John Maynard Keynes no se equivocó por mucho cuando en 1930 hizo su célebre predicción de que el “problema económico [del género humano], la lucha por la subsistencia” probablemente “se resolvería o al menos estaría cerca de resolverse en cien años.” Tal vez falte una generación para que los robots se hagan cargo por completo de la fabricación, las labores de cocina y la construcción; y el mundo en desarrollo parece estar 50 años detrás. Pero Keynes habría acertado si hubiera dirigido su ensayo a los tataranietos de sus lectores.
Con todo, hay pocos indicadores de que los estadounidenses de la clase trabajadora y la clase media vivan mejor que hace 35 años. Lo que es más extraño es que el crecimiento de la productividad no parece estar aumentando, como cabría esperar. De hecho, se está desacelerando, según las investigaciones llevadas a cabo por John Fernald y Bing Wang, economistas del Departamento de Investigaciones Económicas del Banco de la Reserva Federal de San Francisco. Las perspectivas de crecimiento son aún peores, pues la innovación se enfrenta a fuertes vientos en contra.
Una forma de conciliar los cambios en el mercado laboral con nuestras experiencias vividas y estadísticas como estas darse cuenta de que lo que estamos produciendo es muy diferente a lo que hemos hecho en el pasado. Durante gran parte de nuestras experiencias mucho de lo que hemos producido no se podría compartir o usar sin permiso. Los bienes producidos se caracterizaron por ser, como señalaron algunos economistas, mercancías “rivales” y “excluyentes”.
En este contexto, “rival” significa que dos personas no pueden usar el mismo producto al mismo tiempo. Asimismo, “excluyente” significa que el propietario de un producto puede fácilmente impedir que otros lo usen. Estas dos características ofrecen gran influencia a aquellos que controlan la producción y la distribución, y de esa manera se convierten en productos ideales para la economía de mercado basada en la propiedad privada. El dinero fluye naturalmente a la fuente de valor y utilidad –y es fácil rastrear dichos flujos en las cuentas nacionales.
Sin embargo, mucho de lo que estamos produciendo en la era de la información no es ni excluyente ni rival –y esto cambia todo el panorama. Es difícil crear incentivos para la creación de bienes en la era de la información; es complicado monetizar su distribución; y no tenemos las herramientas para rastrearlos fácilmente en las cuentas nacionales. El resultado es una creciente discrepancia entre lo que las personas estarían dispuestas a pagar por un servicio determinado y el crecimiento medido en las estadísticas nacionales. En otras palabras, estamos produciendo y consumiendo mucho más de lo que sugieren nuestros indicadores económicos –y los creadores de muchos de esos productos no están recibiendo una compensación adecuada.

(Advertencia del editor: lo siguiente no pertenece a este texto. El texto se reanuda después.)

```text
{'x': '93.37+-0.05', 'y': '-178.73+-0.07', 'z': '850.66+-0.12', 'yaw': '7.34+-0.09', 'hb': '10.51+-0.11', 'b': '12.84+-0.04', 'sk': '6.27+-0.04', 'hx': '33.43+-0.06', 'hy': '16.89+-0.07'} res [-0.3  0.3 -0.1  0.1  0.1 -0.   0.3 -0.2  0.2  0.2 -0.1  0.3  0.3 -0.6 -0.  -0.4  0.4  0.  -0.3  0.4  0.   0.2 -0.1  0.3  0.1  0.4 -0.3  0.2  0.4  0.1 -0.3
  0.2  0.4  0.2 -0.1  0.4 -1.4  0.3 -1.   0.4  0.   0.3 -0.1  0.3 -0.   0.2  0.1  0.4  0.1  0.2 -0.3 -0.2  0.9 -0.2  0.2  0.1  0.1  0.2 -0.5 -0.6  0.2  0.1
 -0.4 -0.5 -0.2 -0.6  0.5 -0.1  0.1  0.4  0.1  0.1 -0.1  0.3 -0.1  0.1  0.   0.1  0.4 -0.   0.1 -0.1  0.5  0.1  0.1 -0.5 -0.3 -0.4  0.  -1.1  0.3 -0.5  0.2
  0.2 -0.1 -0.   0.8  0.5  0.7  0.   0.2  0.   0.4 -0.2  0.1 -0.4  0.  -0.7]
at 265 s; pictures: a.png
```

Lo anterior genera una serie de problemas únicos. Garantizar que los trabajadores del presente y futuro tengan la posibilidad de capturar los beneficios de la era de la información exigirá una redefinición de nuestro sistema económico a fin de estimular la creación de estos nuevos tipos de mercancías. Además de desarrollar métodos de contabilización de este nuevo tipo de riqueza, tendremos que concebir cauces para hacer que la demanda de un producto contribuya a la fuente de ingreso de su creador.
Solo mediante procedimientos que agregan valor verdadero a los bienes que producimos podremos sostener una sociedad de clase media, en lugar de una compuesta de tecno-plutócratas y sus siervos del sector servicios.